Também no projecto Pinto Loureiro se admitia a solução proposta (artigo 137.º), e até o despejo imediato quando o arrendamento devesse ainda durar mais de um ano (artigo 81.º).
Entende a Câmara Corporativa, pelas razões expostas, que deve ser aprovada a excepção 4.ª do § 1.º do artigo 17.º Atendendo, porém, às circunstâncias especiais que se verificam e à impossibilidade de o arrendatário prever a sua saída do prédio, é de preceituar que não deve, neste caso, o aviso para o despejo ser feito apenas com a antecedência prescrita no artigo 970.º do Código de Processo Civil, mas sempre com uma antecedência não inferior a três meses, para que o arrendatário tenha tempo de tomar providências respeitantes ao seu futuro alojamento.
No projecto estabelece-se uma sanção para o caso de o senhorio, obtido o despejo, não aplicar o prédio ao destino devido.
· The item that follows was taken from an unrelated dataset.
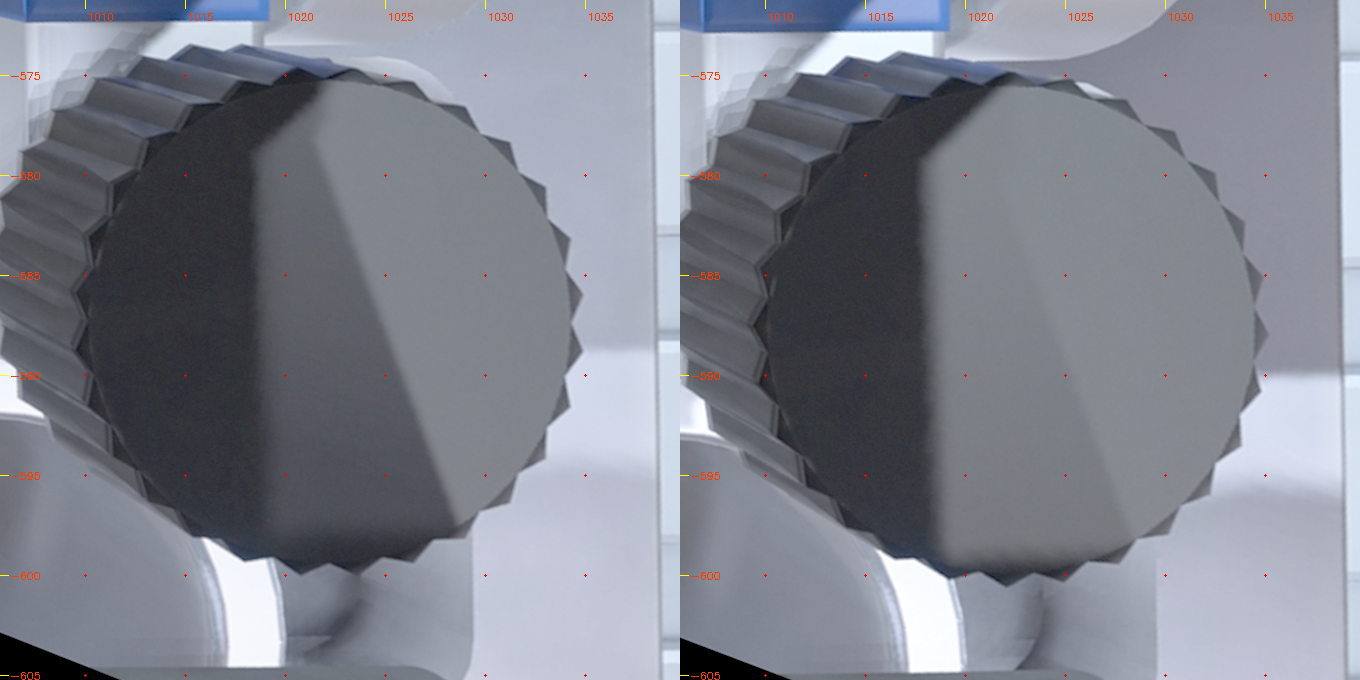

Torna-se realmente necessário prescrever uma penalidade. Mas qual?
A solução da multa a reverter para o fundo das indemnizações tem de ser sacrificada, e a sua reversão para o Estado também não resolve o problema, pelas razões já enunciadas a propósito do § 5.º do artigo 4.º do projecto. Na nossa lei regula-se um caso paralelo no § 2.º do artigo 6.º da lei n.º 1:662. O inquilino despejado tem o direito de reocupar o prédio quando o senhorio lha não dê dentro de um ano a aplicação prevista naquele artigo. Esta é uma solução razoável, mas não é suficiente. O proprietário poderia esperar a oportunidade de ao ex-arrendatário já não convir a reocupação para arrendar de novo o prédio. Parece, pois, preferível, sem prejuízo deste direito, manter uma multa e fazê-la reverter para o ex-arrendatário a título de indemnização 54.
A multa, segundo o projecto, será equivalente ao rendimento colectável de três anos. Desde que ela reverta para o ex-arrendatário e desde que a este seja conferido também o direito de reocupação, aqueles três anos devem ser reduzidos. Sugere-se adiante uma multa correspondente a dois anos do rendimento colectável.
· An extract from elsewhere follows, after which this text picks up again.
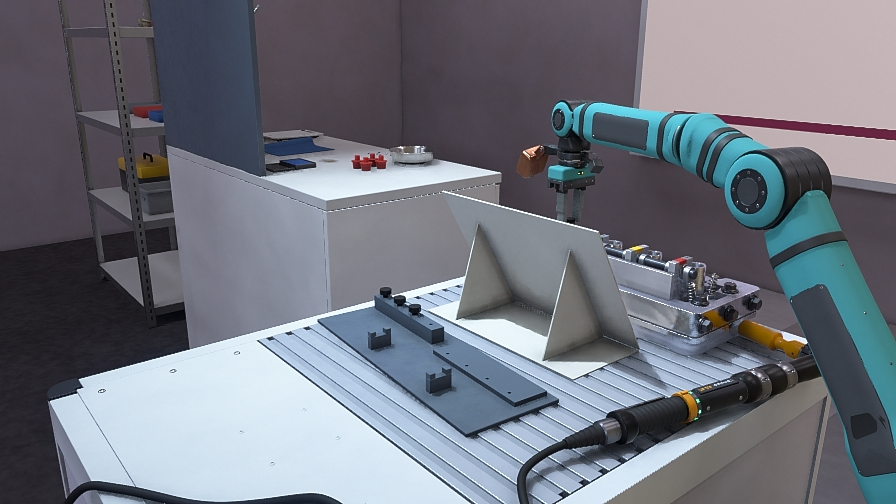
Mas em que casos deve ser paga a multa e conferido o direito de reocupação?
Segundo o projecto, é necessário que se dê de arrendamento o prédio nos cinco anos posteriores ao despejo. Aquele requisito de dar de arrendamento o prédio não é conveniente, por várias razões: em primeiro lugar, permite fraudes, podendo ser difícil ao ex-arrendatário provar a existência de um novo arrendamento; em segundo lugar, parece não dever ser preciso arrendar de novo o prédio, bastando que se lhe não dê uma das aplicações previstas na excepção 4.ª; por último, pode haver um arrendamento e não se deverem aplicar as sanções - arrendamentos aos ascendentes ou descendentes. Por tudo isto parece preferível exigir, não um novo arrendamento, mas um destino diferente do previsto na lei, ou o ter o proprietário o prédio desabitado durante mais de um ano, à semelhança do preceituado no § 2.º do artigo 6.º da lei n.º 1:662.
Não se previu no projecto uma hipótese em que a multa não deve ser aplicada: a de por circunstâncias supervenientes, deixar o arrendatário ou deixarem as pessoas de sua família de precisar da casa. Pode, inclusivamente, morrer a pessoa que se propunha habitá-la e pode, em muitos casos, sobrevir uma deslocação forçada não prevista à data do despejo. Em qualquer destes casos impõe-se uma única solução: libertar o pro-
51 As tendências na legislação estrangeira são para equiparar os arrendamentos feitos ao Estado aos arrendamentos para habitação. Vide, por exemplo, a lei francesa de 1 de Abril de 1926 e depois, mais largamente, a lei de 30 de Junho de 1929.
52 O artigo 5.º da lei francesa de 13 de Junho de 1933 dispõe: "le propriétaire aura le droit de refuser tout rénouvellement du bail lorsqu'il reprendra les locaux loués, soit pour les occuper lui-même, soit pour les faire occuper par son conjoint, ses descendants, ses ascendants ou leurs conjoints. Também a lei espanhola de 18 de Dezembro de 1924 atribui o mesmo direito ao arrendatário, para si, seus descendentes ou ascendentes, ou para estabelecer na casa a sua própria indústria (artigo 5.º, alínea c).
53 "O quarto he quando o senhor da casa por algum caso que de novo lhe sobreveio, a ha mister para morar nella, ou para algum seu filho, irmão ou irmã, porque nestes casos poderão lançar o alugador fora durante o tempo do aluguer, pois lhe he tão necessária, pelo caso que de novo lhe sobreveio, do que não tinha razão de cuidar ao tempo que a alugou". (Liv. IV, tít. XXIV).
54 Esta solução encontra-se no § único do artigo 81.º do projecto Pinto Loureiro, assim redigido: "Se o senhorio der ao prédio destino diferente daquele que motiva a rescisão, o arrendatário prejudicado terá o direito de reocupar o prédio e de exigir indemnização de perdas e danos, nunca inferior à importância correspondente a dois anos da renda que pagava".